We’ve lived so long under the spell of hierarchy—from god-kings to feudal lords to party bosses—that only recently have we awakened to see not only that “regular” citizens have the capacity for self-governance, but that without their engagement our huge global crises cannot be addressed. The changes needed for human society simply to survive, let alone thrive, are so profound that the only way we will move toward them is if we ourselves, regular citizens, feel meaningful ownership of solutions through direct engagement. Our problems are too big, interrelated, and pervasive to yield to directives from on high.
—Frances Moore Lappé, excerpt from Time for Progressives to Grow Up

Showing posts with label solidarity. Show all posts
Showing posts with label solidarity. Show all posts

Thursday, August 24, 2017

Capitalism puts profits first, but an ecological society will serve humanity-- an Interview with Fred Magdoff (a "best post")

Click here to access this interview from Truthout.
What would a truly just, equal and ecologically sustainable future look like? Why would it require a change in our economic system, namely the end of capitalism? Fred Magdoff and Chris Williams answer(s) these questions in Creating an Ecological Society: Toward a Revolutionary Transformation. Suffused with radical hope, this book can be yours with a donation to Truthout!

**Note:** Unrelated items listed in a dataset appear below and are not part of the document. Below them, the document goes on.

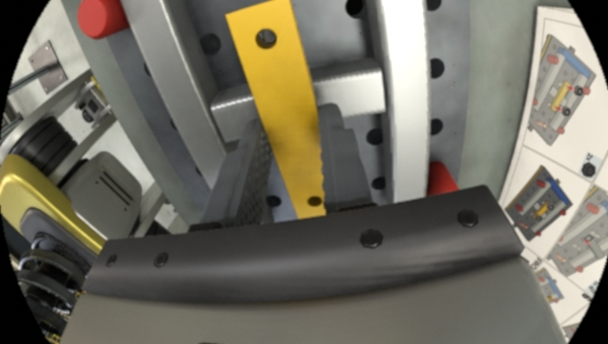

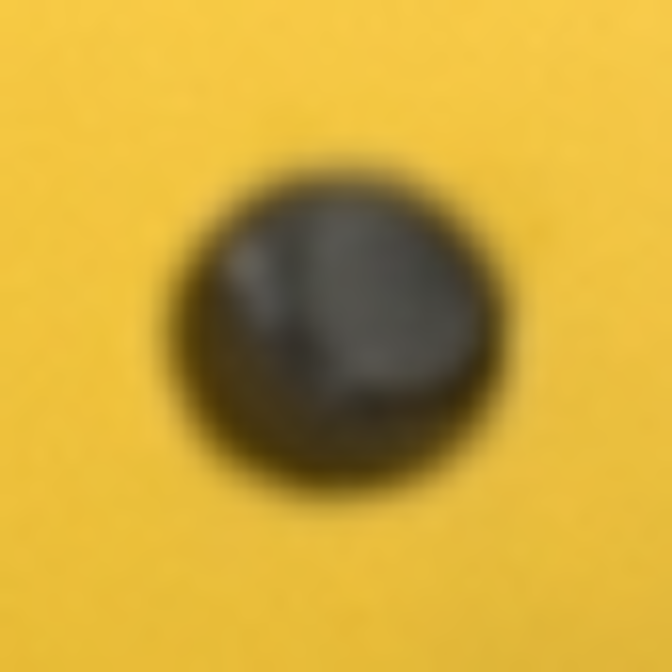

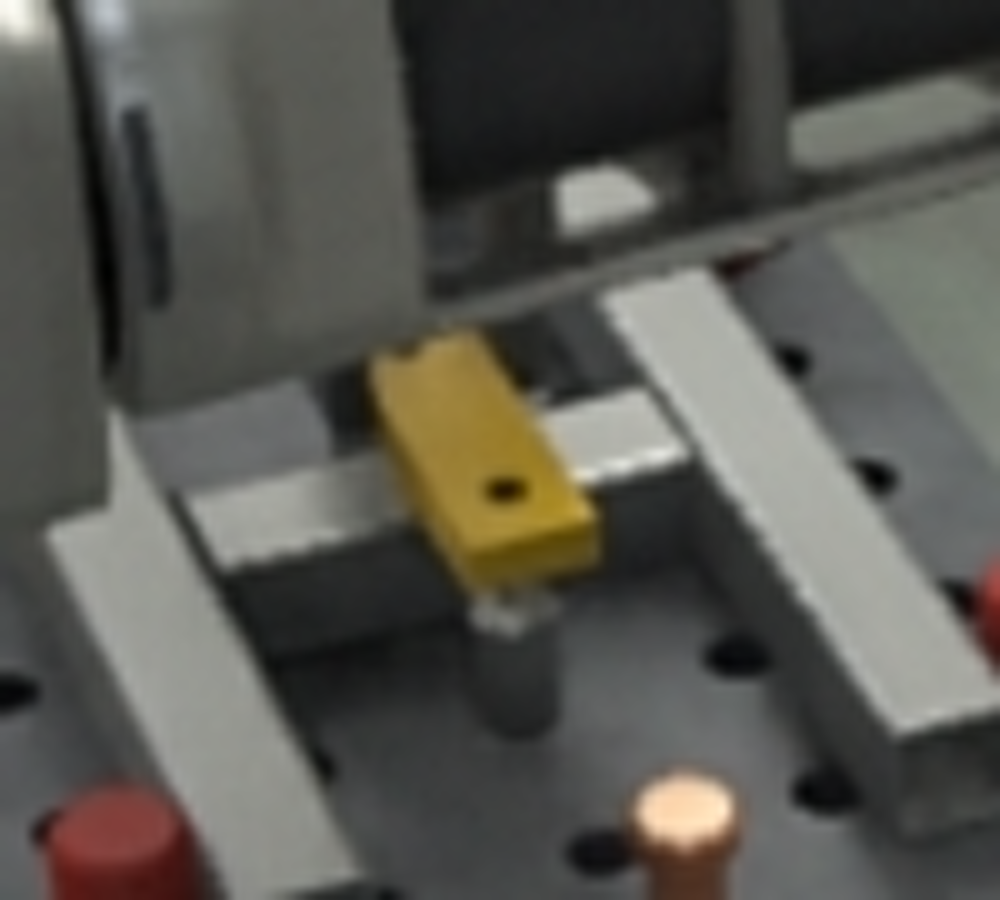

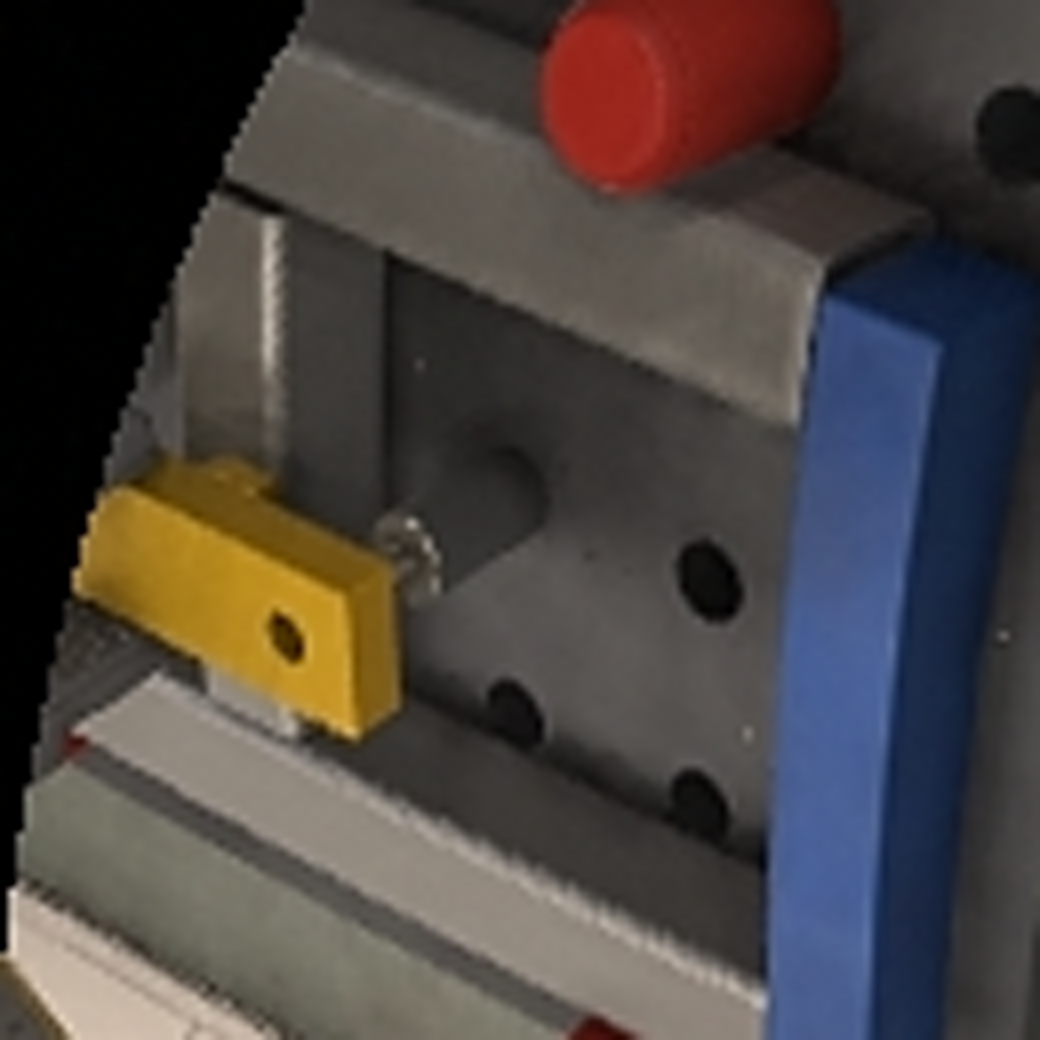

Is a world possible based on equitable needs, empathy and sustainable economics? Two authors believe so -- and that it would require the end of capitalism: Fred Magdoff and Chris Williams, who co-wrote Creating an Ecological Society. In this Truthout interview, Magdoff -- a professor emeritus of plant and soil science at the University of Vermont -- shares his vision of how we could move toward such a world.
Magdoff's articles have been frequently published in the Monthly Review, a longtime socialist journal. He is a professor emeritus of plant and soil science at the University of Vermont and co-author of the new Monthly Review Press book Creating an Ecological Society: Toward a Revolutionary Transformation.
 
Fred Magdoff demonstrates in this interview that he is a very wise man as illustrated in this paragraph in a partial answer to the question "In summary, what would an ecological society look like to you?"
It will be critical to operate in ways that maintain an egalitarian and democratic society. Transparency and openness need to be maintained. There are a variety of methods to help make that happen, such as simple processes for recall of unsatisfactory persons in positions of authority and regular rotation of positions within economic units and within social structures, such as community, regional and multi-regional councils. Continuing efforts will take place in schools and society at large to encourage pro-social traits needed in a cooperative society -- cooperation, reciprocity, sharing, empathy, treating all people equally and fairly (no favoritism) -- and to work to minimize the expression of traits emphasized and rewarded by capitalism (especially, greed, selfishness and individualism) and to eliminate the deep scourges of racism, sexism and other forms of discrimination and oppression.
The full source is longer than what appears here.